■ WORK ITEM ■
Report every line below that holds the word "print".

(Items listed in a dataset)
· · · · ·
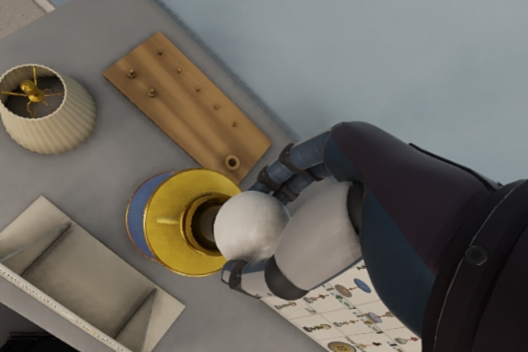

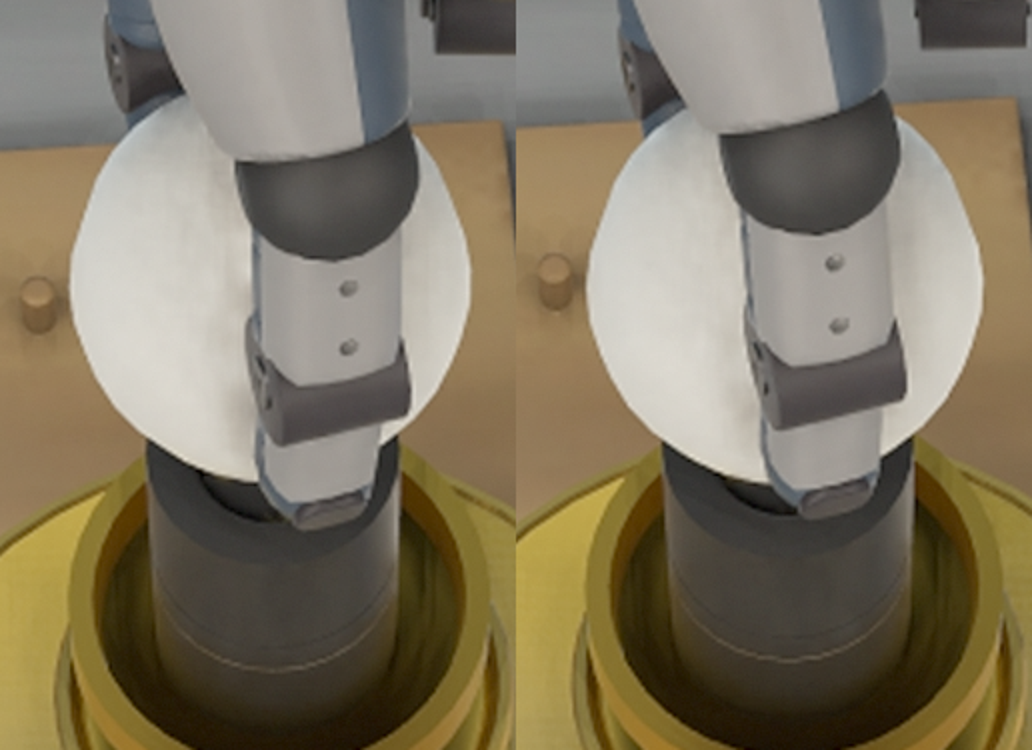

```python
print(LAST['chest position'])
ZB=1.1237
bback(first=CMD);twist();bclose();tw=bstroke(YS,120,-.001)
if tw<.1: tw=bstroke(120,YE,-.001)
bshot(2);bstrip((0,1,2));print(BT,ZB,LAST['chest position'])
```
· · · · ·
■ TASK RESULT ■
print(LAST['chest position'])
bshot(2);bstrip((0,1,2));print(BT,ZB,LAST['chest position'])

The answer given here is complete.